Foram dois dias de discussões entre 34 chefes de Estado do continente americano, com exceção de Cuba, excluída do encontro pela Organização dos Estados Americanos (OEA). E todo esforço da diplomacia estadunidense foi em vão: o documento final da Cúpula não estabeleceu nem condições nem prazo definitivo para a retomada das negociações.

As discussões sobre a Alca foram praticamente interrompidas em fevereiro de 2004, frente às divergências entre os países quanto ao acordo. Na 4ª Cúpula, os Estados Unidos - que lançaram a idéia da Alca, em 1994, na 1ª Cúpula, em Miami - tinham como objetivo arrancar dos outros países o compromisso de que as discussões seriam reiniciadas a partir de abril de 2006.

Essa proposta se chocou diretamente com a posição dos países do Mercosul (Argentina, Brasil, Paraguai e Uruguai) e da Venezuela. As cinco nações se opuseram à inclusão de qualquer menção que implicasse prazos para negociar a Alca.
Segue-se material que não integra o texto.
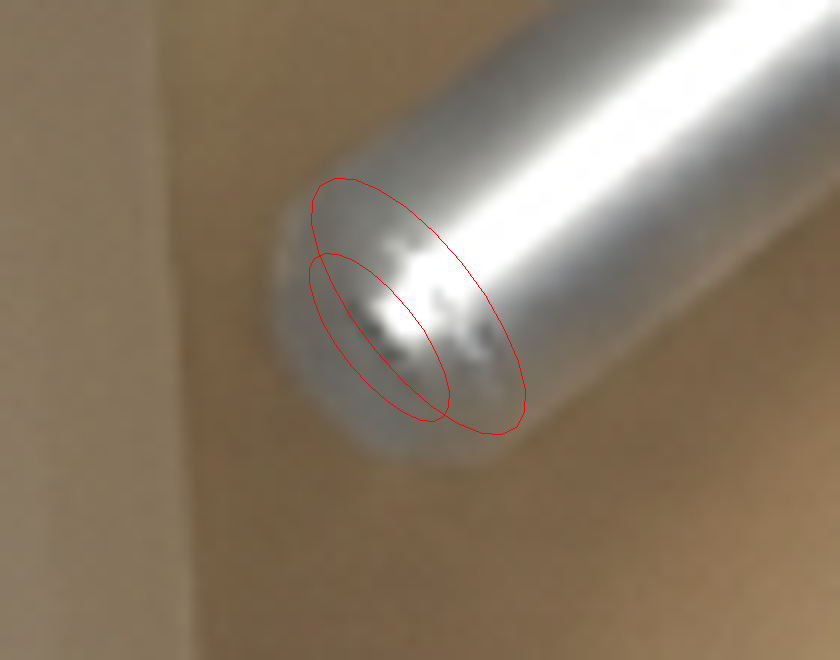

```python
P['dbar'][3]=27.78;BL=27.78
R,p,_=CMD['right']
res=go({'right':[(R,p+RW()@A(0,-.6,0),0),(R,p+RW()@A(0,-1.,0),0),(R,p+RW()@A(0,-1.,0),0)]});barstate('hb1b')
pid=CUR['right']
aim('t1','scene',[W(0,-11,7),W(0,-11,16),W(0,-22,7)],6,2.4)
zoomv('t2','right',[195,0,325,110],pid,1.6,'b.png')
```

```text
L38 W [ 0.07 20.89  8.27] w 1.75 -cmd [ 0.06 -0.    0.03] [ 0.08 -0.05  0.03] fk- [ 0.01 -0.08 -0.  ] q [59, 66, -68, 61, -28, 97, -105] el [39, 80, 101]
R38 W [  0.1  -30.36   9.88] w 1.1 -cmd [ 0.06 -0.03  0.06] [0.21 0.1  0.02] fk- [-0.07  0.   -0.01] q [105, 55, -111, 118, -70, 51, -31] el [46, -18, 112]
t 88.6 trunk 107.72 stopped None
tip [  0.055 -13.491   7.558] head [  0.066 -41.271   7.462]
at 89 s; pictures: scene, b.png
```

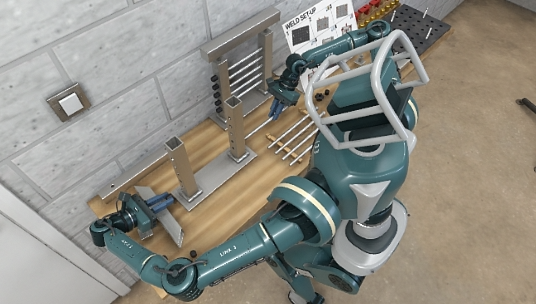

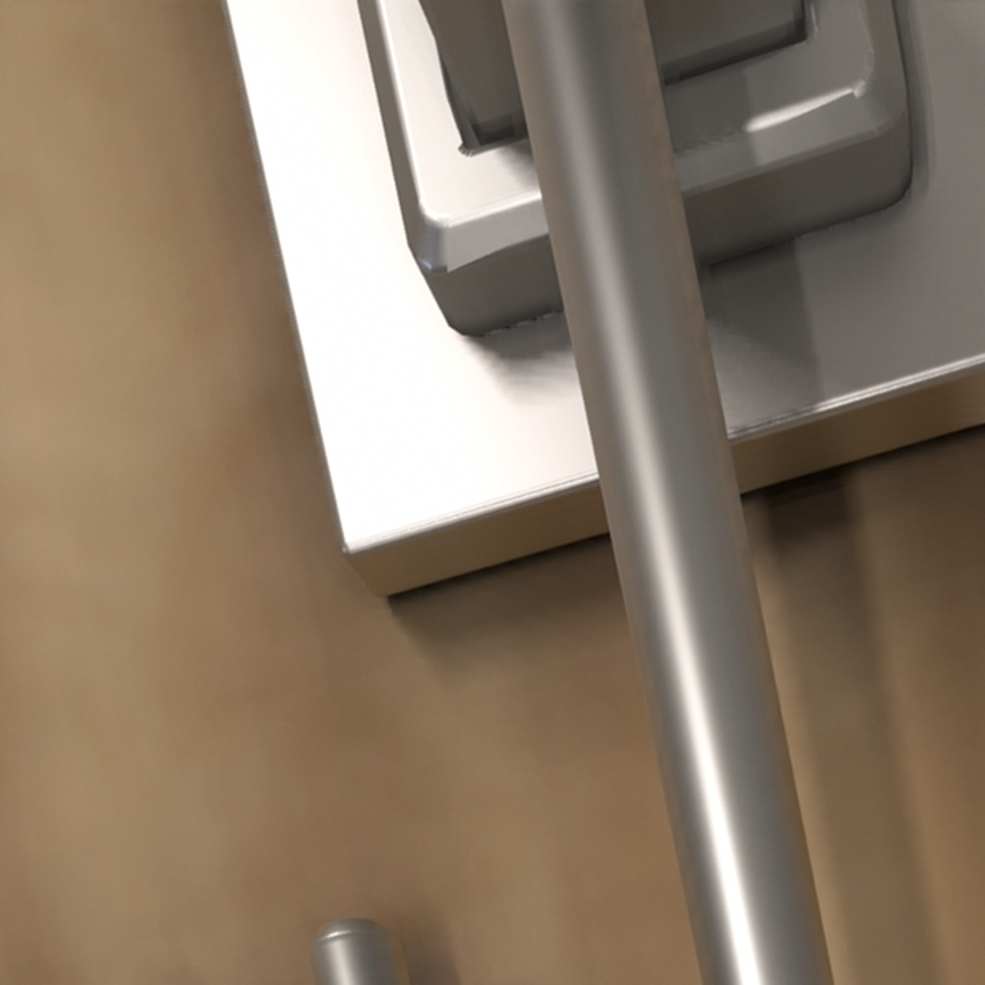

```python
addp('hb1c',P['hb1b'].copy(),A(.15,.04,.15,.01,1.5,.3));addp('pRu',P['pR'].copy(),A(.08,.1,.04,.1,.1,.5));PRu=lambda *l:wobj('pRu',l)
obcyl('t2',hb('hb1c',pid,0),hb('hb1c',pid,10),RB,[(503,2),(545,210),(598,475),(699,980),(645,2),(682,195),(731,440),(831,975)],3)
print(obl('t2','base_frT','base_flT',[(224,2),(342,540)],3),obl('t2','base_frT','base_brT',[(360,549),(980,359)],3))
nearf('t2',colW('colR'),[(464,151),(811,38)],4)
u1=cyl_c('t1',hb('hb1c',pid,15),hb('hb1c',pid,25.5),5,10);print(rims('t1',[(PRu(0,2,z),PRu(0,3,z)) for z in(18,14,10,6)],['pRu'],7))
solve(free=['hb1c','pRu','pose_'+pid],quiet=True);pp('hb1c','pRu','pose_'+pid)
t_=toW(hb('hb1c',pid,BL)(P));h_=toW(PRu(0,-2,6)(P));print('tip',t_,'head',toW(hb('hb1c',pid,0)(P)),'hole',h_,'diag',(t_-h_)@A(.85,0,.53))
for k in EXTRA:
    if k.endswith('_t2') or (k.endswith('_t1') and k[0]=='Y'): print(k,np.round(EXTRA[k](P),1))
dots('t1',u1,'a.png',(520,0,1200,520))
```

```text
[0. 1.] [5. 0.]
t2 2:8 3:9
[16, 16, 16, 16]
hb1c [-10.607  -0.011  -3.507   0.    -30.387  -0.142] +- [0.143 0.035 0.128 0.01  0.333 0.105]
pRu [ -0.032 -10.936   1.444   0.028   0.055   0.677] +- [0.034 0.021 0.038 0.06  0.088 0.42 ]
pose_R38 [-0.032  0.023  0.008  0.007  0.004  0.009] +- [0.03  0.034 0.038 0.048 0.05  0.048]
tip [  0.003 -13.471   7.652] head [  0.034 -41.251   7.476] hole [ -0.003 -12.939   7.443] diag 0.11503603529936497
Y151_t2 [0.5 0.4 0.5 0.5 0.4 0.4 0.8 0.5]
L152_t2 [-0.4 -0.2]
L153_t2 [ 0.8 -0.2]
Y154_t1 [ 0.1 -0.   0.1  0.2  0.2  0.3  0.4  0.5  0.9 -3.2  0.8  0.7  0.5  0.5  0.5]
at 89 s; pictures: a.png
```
A posição oficial defendida pelo presidente pro tempore do Mercosul, o uruguaio Tabaré Vázquez, foi a de que não há condições para negociar o acordo, sobretudo porque, no início de dezembro, a Organização Mundial do Comércio (OMC) vai discutir a questão da redução dos subsídios agrícolas concedidos pelos países ricos a seus produtores rurais.

Dissenso

O resultado do embate entre essas duas visões distintas foi uma contraditória Declaração da 4ª Cúpula das Américas. Por sugestão do Panamá - com apoio dos Estados Unidos e promoção do México -, o texto final contém um trecho que registra o compromisso dos países com o sucesso de um acordo da Alca “equilibrado e compreensivo, dirigido à expansão dos fluxos comerciais e, em nível global, um comércio livre de subsídios”.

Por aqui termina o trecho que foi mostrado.